На каждом корабле всегда есть матрос, ставший объектом всевозможных, подчас недобрых шуток. На «Вьюге» таким матросом был Федя Тулупов. Причиной послужила не столько его комическая внешность, сколько обидчивый, самолюбивый характер. В первые же дни службы на корабле Тулупова назначили в наряд на камбуз, и кок, большой шутник, поручил Феде продувать макароны.
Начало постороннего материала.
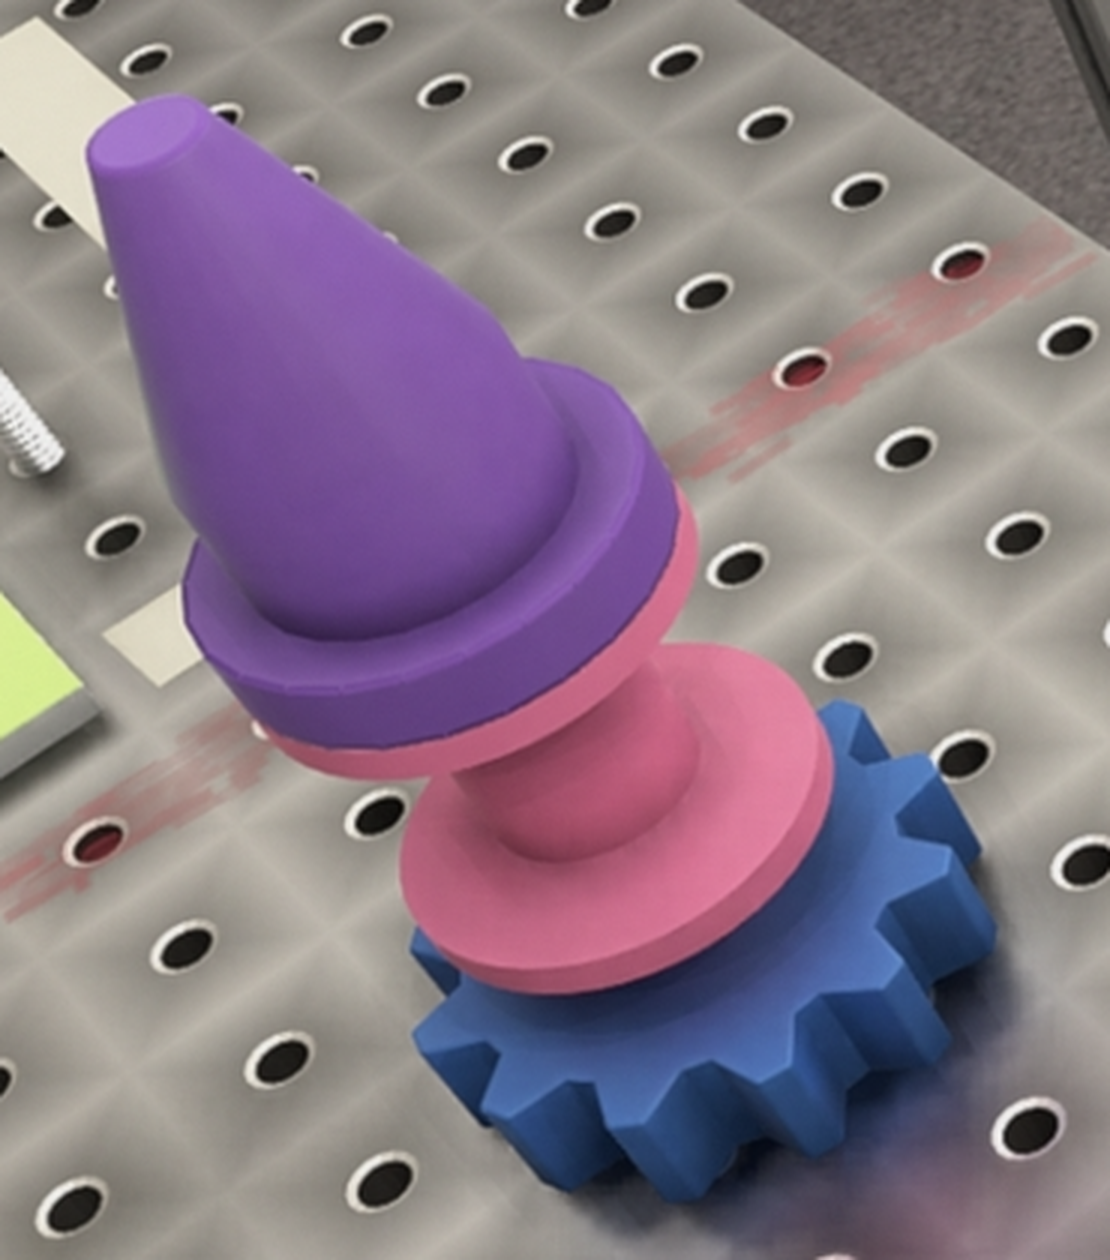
Матросы, давясь от смеха, приходили в камбуз смотреть, как Федя Тулупов, еще больше разрумянившись с натуги, продувает макароны. Федю посылали с кастрюлей в машинное отделение получить два килограмма сухого пара. Баковые матросы заставляли Тулупова напильником точить лапы якоря, ютовые — мешком разгонять на корме туман. Замполит капитан-лейтенант Футоров за злые шутки над Тулуповым вызывал матросов к себе и строго отчитывал. Но Федя был незлопамятен и никогда никому не жаловался.
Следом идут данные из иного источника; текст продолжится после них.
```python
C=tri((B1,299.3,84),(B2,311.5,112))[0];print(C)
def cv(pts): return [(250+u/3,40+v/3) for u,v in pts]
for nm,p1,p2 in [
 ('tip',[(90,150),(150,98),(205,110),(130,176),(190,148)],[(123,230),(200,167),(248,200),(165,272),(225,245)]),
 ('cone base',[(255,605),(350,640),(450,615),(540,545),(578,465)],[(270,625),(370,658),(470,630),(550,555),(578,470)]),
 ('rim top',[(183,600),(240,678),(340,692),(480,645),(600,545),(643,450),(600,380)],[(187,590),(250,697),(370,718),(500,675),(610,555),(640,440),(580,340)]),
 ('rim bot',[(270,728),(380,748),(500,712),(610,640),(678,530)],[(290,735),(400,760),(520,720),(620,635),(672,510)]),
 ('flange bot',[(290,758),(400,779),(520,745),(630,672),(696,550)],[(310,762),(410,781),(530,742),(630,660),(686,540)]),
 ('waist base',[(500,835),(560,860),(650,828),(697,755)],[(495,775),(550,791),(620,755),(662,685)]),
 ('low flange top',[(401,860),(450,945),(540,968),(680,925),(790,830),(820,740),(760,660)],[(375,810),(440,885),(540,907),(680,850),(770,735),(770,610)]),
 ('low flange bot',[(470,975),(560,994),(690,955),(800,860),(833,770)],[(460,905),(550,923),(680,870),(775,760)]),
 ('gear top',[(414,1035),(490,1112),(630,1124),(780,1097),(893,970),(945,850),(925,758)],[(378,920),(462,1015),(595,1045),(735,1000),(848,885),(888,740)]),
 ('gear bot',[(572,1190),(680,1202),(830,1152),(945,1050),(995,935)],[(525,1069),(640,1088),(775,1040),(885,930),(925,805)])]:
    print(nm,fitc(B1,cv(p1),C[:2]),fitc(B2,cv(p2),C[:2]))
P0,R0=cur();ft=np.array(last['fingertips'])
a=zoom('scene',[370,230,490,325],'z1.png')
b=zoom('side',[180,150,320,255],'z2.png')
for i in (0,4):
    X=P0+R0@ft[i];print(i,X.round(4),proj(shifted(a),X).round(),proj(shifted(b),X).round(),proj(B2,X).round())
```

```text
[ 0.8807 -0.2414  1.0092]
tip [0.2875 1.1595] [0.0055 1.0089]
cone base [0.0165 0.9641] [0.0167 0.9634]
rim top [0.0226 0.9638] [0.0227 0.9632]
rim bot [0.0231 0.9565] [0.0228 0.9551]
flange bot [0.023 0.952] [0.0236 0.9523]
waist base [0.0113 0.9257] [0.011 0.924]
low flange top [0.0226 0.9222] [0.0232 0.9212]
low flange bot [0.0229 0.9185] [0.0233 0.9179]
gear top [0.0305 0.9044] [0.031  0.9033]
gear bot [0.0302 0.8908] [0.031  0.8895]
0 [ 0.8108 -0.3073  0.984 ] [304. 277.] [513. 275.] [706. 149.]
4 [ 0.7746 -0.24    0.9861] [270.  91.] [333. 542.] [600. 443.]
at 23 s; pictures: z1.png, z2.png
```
— Ты чего.смеешься? — не получив ответа, переспросил Федя.
— Так, своим мыслям, — примиряюще сказал Нагорный.
В это время, меняя курс, «Вьюга» легла на борт, и матросов швырнуло к двери.
— На море бывает всякое! — с видом заправского моряка заметил Тулупов. — Мне вот один мичман рассказывал: есть такие моря — вода от соли тяжелее железа. Якорь бросят, а он не тонет. Второй бросят — тоже не тонет! Кругом акулы так и шныряют, а боцман кричит: «Чего, салаги, смотрите?! А ну, бросайтесь в море топить якоря!»
— Ты же сказал, Федя, в море акулы, — напомнил, сдерживая улыбку, Нагорный.
— Ничего не сделаешь — служба! — ответил Федя. — Боцман приказывает — выполняй!
— Ну, ну, трави, Федя, через клюз помалу! — подмигнув Андрею, сказал Лаушкин.
Он был любителем морских словечек.
Снова удар большой волны пришелся по борту, швырнув их к двери, ведущей на ют.
Нагорный подумал о том, что наверху сейчас волны врываются на полубак до самого волнореза… Почему-то, думая о волне, в поисках сравнения Андрей представлял себе оркестровую раковину в городском парке. Эта раковина, где по выходным дням играл духовой оркестр, была удивительно похожа на большую взметнувшуюся волну.
Размышления Нагорного прервал боцман. Ясачный неслышно подошел к ним, взял из рук Андрея кранец, придирчиво проверил оплетку, затем, окинув взглядом матросов, приказал:
— Нагорный, впередсмотрящим! Заступить на вахту в первую смену! Одежда штормовая!
Повторив приказание, Нагорный спустился в кубрик, натянул стеганые брюки, резиновые сапоги, теплую, с капюшоном куртку и поднялся на полубак.
Ветер гнал большую океанскую волну. Высоко вздымаясь и оскалив зубы пенистого гребня, волна ударялась о нос корабля и в еще не утраченном порыве разбивалась о волнорез, обдавая пушку и надстройки полубака брызгами, стынувшими на лету.